General Mills, Inc. (GIS - Free Report) is slated to release fourth-quarter fiscal 2018 results on Jun 27. This global manufacturer and marketer of branded consumer foods has a mixed earnings surprise record in the trailing four quarters. Let’s see what’s in store for General Mills this time around.
Factors Driving General Mills
General Mills is likely to benefit from its four key global strategies for fiscal 2018, which are aimed at enhancing the company’s top line. Well, General Mills’ North American Retail segment has been facing sales declines at its U.S. Cereal and U.S. Yogurt businesses, which lingered in the third quarter of fiscal 2018. General Mills, like many other U.S. food producers, has been struggling due to the shift in consumer preference toward natural and organic food. Nonetheless, as part of its key strategies, General Mills is increasing focus on its cereal business and is also restructuring its U.S. Yogurt portfolio through innovations.
Analysts polled by Zacks expect sales at the North American Retail segment to increase 1.6% to $2,430 million in the third quarter. Apart from these, the company should also gain from its solid focus on strengthening e-commerce network. Notably, the company expects global e-commerce business to grow in double-digits in near future, the United States. These factors along with General Mills’ consumer-focused innovations and marketing strategies should fuel sales in the quarter to be reported.
Cost Savings Versus Cost Inflation
General Mills’ margins remained soft in the third quarter, as the company is encountering escalated supply-chain expenses, owing to a rise in freight, commodities and operational costs. These headwinds are expected to linger, which is clear from management’s raised input cost inflation outlook for fiscal 2018. The company now expects input cost inflation of 4%, a point greater than the prior guidance.
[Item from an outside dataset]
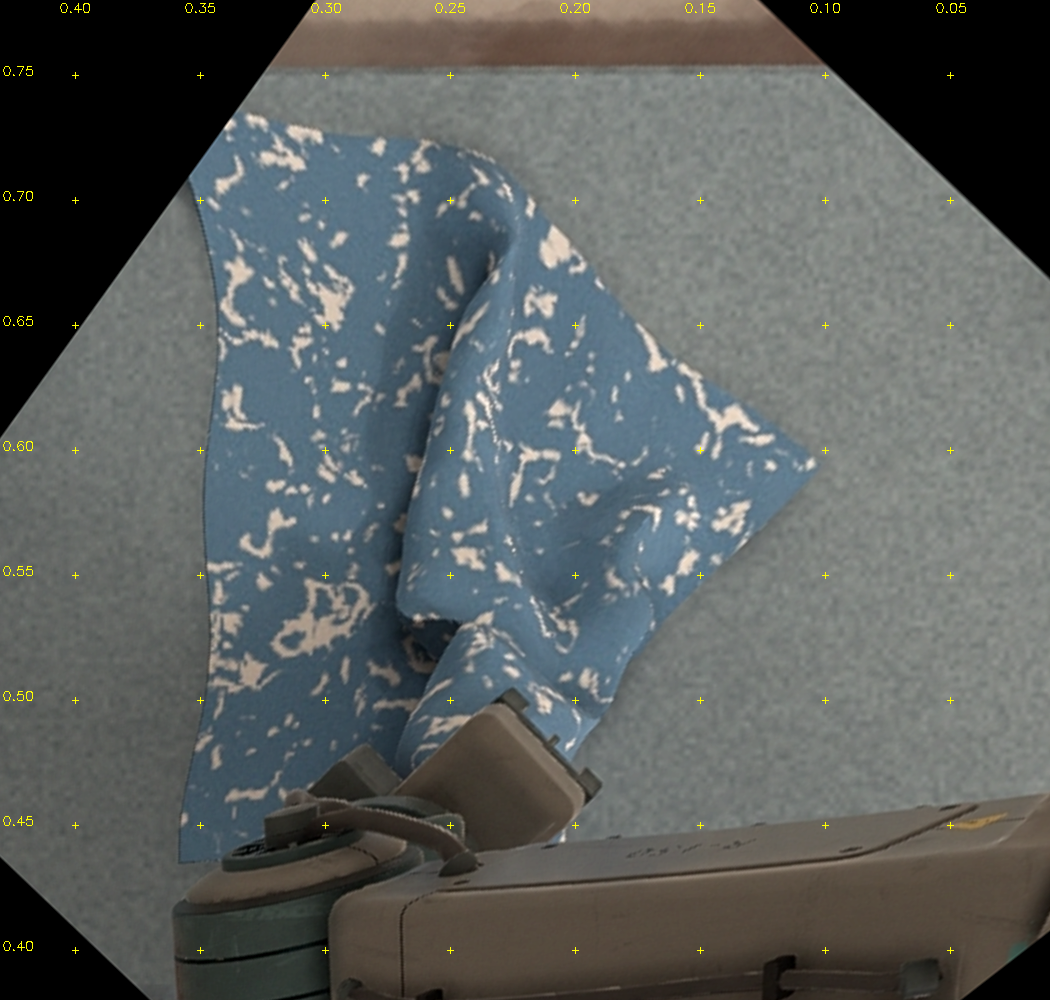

This also led to a lowered operating profit outlook for fiscal 2018, which gives out unfavorable signals for the fourth quarter.
Nevertheless, the company remains on track with its cost-savings initiatives like increased efficiency, reduced complexity through SKU optimization, supply-chain optimization and expansion of zero-based budgeting across the business. General Mills earlier announced plans to deliver approximately $390 million in supply-chain productivity savings in fiscal 2018, through its ongoing Holistic Margin Management (HMM) efforts. These along with incremental savings from other restructuring and cost-reduction initiatives should help offset the aforementioned hurdles in the quarter under review.
Q4 Estimates in Numbers
Analysts polled by Zacks expect total revenues of $3,918 million, up 2.9% from the year-ago period. The current consensus mark for earnings is pegged at 75 cents, which shows a 2.7% jump from the year-ago period. The estimate has remained stable in the past 30 days.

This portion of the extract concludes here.